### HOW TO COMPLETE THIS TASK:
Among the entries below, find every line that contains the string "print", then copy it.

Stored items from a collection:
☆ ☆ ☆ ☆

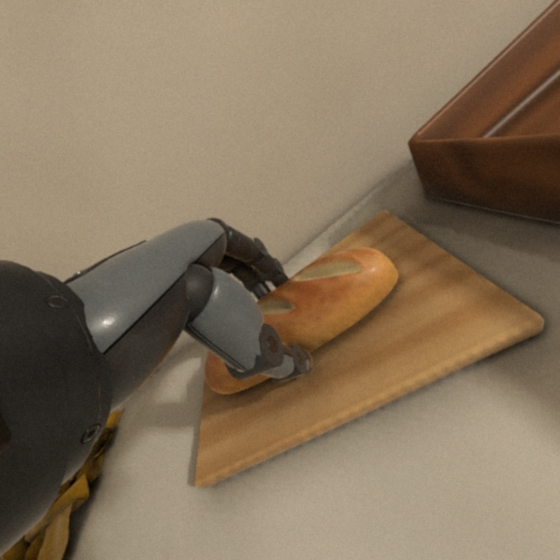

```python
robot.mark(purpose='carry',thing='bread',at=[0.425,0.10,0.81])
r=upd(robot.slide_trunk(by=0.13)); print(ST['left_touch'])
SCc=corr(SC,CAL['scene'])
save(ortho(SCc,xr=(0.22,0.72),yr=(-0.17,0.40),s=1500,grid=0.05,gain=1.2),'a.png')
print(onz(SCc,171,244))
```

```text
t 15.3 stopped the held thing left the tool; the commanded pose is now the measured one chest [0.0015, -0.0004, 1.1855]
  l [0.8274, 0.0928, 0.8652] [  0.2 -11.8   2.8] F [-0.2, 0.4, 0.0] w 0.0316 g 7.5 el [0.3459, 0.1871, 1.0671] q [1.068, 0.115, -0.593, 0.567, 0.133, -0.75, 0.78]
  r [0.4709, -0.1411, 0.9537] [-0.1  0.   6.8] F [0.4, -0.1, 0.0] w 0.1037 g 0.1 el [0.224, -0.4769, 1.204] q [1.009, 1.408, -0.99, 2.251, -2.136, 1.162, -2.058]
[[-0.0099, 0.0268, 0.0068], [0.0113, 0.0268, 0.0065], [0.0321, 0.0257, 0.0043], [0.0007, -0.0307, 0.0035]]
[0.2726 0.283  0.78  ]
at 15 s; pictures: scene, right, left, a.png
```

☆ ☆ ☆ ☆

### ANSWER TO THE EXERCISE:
r=upd(robot.slide_trunk(by=0.13)); print(ST['left_touch'])
print(onz(SCc,171,244))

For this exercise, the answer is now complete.